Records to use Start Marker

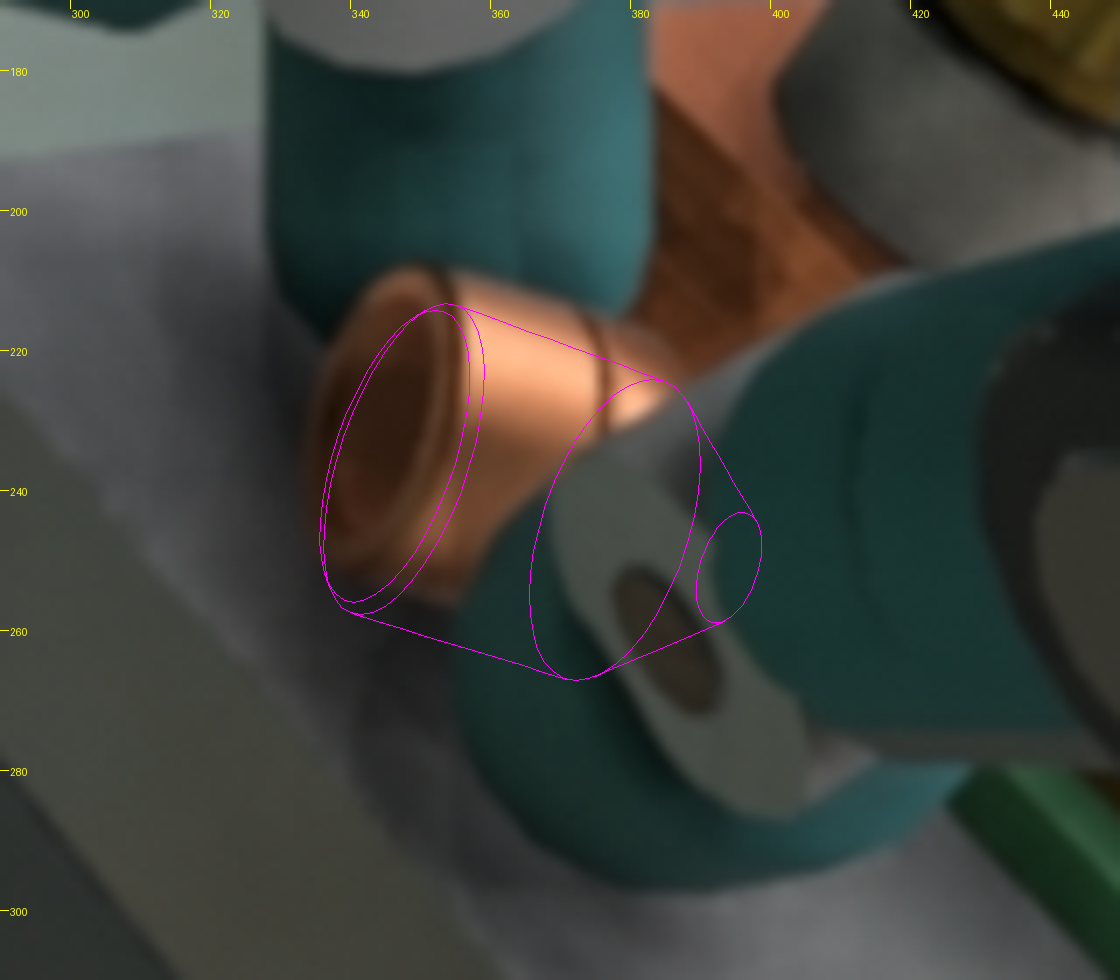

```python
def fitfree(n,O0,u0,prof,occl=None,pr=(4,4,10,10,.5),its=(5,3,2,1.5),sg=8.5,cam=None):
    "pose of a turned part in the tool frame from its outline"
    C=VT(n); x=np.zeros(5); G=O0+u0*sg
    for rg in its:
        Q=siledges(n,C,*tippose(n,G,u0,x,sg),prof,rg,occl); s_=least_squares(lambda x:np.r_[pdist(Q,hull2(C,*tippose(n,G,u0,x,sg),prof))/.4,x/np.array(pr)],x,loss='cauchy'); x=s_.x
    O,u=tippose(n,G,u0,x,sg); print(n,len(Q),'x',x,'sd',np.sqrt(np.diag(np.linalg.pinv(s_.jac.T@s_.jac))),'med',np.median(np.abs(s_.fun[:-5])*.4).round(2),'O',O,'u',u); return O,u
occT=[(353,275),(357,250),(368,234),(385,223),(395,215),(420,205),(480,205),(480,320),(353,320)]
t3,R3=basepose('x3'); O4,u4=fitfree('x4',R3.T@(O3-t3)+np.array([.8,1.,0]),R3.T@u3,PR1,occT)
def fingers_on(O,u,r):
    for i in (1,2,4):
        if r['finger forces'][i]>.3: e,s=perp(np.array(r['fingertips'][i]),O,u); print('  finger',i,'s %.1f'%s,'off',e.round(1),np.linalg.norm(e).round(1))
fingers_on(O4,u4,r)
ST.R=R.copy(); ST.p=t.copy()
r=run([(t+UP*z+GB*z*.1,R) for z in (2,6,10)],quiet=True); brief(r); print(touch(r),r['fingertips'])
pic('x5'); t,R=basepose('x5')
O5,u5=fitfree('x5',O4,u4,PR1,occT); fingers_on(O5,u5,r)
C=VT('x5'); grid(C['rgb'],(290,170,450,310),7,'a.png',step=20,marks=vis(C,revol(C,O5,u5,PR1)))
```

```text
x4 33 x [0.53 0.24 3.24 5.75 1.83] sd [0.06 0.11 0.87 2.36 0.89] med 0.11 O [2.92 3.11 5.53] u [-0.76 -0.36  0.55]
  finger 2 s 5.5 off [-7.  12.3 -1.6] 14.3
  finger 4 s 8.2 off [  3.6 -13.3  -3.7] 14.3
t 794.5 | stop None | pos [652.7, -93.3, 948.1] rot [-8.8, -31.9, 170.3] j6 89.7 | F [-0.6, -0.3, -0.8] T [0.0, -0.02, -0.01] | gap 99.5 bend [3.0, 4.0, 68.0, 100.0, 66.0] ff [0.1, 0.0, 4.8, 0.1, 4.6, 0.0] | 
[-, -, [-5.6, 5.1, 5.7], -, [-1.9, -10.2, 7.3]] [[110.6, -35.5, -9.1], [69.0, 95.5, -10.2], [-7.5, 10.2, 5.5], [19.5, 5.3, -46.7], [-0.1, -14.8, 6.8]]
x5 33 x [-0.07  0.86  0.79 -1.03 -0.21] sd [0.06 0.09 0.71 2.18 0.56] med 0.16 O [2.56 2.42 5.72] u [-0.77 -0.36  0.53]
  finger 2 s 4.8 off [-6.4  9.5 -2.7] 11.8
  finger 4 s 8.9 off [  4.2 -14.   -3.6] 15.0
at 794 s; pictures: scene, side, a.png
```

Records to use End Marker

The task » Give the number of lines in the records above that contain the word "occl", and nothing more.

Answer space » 2